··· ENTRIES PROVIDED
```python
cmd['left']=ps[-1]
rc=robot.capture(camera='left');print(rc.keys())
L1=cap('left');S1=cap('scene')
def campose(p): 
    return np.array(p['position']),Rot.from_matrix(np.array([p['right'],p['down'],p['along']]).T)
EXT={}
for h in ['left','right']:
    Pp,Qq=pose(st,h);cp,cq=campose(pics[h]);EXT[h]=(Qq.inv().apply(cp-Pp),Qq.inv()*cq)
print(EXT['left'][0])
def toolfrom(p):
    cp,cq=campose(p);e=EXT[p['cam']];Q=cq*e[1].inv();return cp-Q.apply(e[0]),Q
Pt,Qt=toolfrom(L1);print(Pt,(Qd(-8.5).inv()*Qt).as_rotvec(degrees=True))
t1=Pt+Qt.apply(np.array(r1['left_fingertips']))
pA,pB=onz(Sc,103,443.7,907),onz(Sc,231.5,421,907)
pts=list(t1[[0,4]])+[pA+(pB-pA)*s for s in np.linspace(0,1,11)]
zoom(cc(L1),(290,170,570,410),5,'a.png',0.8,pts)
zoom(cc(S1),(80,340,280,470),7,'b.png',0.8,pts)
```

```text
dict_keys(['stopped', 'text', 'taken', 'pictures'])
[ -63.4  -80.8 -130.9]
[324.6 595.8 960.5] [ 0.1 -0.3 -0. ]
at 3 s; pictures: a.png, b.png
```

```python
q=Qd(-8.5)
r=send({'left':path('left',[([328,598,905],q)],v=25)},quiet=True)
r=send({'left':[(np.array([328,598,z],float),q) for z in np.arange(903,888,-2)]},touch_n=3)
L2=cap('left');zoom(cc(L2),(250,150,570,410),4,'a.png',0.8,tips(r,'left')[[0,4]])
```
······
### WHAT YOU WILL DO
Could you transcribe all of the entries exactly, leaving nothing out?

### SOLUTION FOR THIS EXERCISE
```python
cmd['left']=ps[-1]
rc=robot.capture(camera='left');print(rc.keys())
L1=cap('left');S1=cap('scene')
def campose(p): 
    return np.array(p['position']),Rot.from_matrix(np.array([p['right'],p['down'],p['along']]).T)
EXT={}
for h in ['left','right']:
    Pp,Qq=pose(st,h);cp,cq=campose(pics[h]);EXT[h]=(Qq.inv().apply(cp-Pp),Qq.inv()*cq)
print(EXT['left'][0])
def toolfrom(p):
    cp,cq=campose(p);e=EXT[p['cam']];Q=cq*e[1].inv();return cp-Q.apply(e[0]),Q
Pt,Qt=toolfrom(L1);print(Pt,(Qd(-8.5).inv()*Qt).as_rotvec(degrees=True))
t1=Pt+Qt.apply(np.array(r1['left_fingertips']))
pA,pB=onz(Sc,103,443.7,907),onz(Sc,231.5,421,907)
pts=list(t1[[0,4]])+[pA+(pB-pA)*s for s in np.linspace(0,1,11)]
zoom(cc(L1),(290,170,570,410),5,'a.png',0.8,pts)
zoom(cc(S1),(80,340,280,470),7,'b.png',0.8,pts)
```

```text
dict_keys(['stopped', 'text', 'taken', 'pictures'])
[ -63.4  -80.8 -130.9]
[324.6 595.8 960.5] [ 0.1 -0.3 -0. ]
at 3 s; pictures: a.png, b.png
```

```python
q=Qd(-8.5)
r=send({'left':path('left',[([328,598,905],q)],v=25)},quiet=True)
r=send({'left':[(np.array([328,598,z],float),q) for z in np.arange(903,888,-2)]},touch_n=3)
L2=cap('left');zoom(cc(L2),(250,150,570,410),4,'a.png',0.8,tips(r,'left')[[0,4]])
```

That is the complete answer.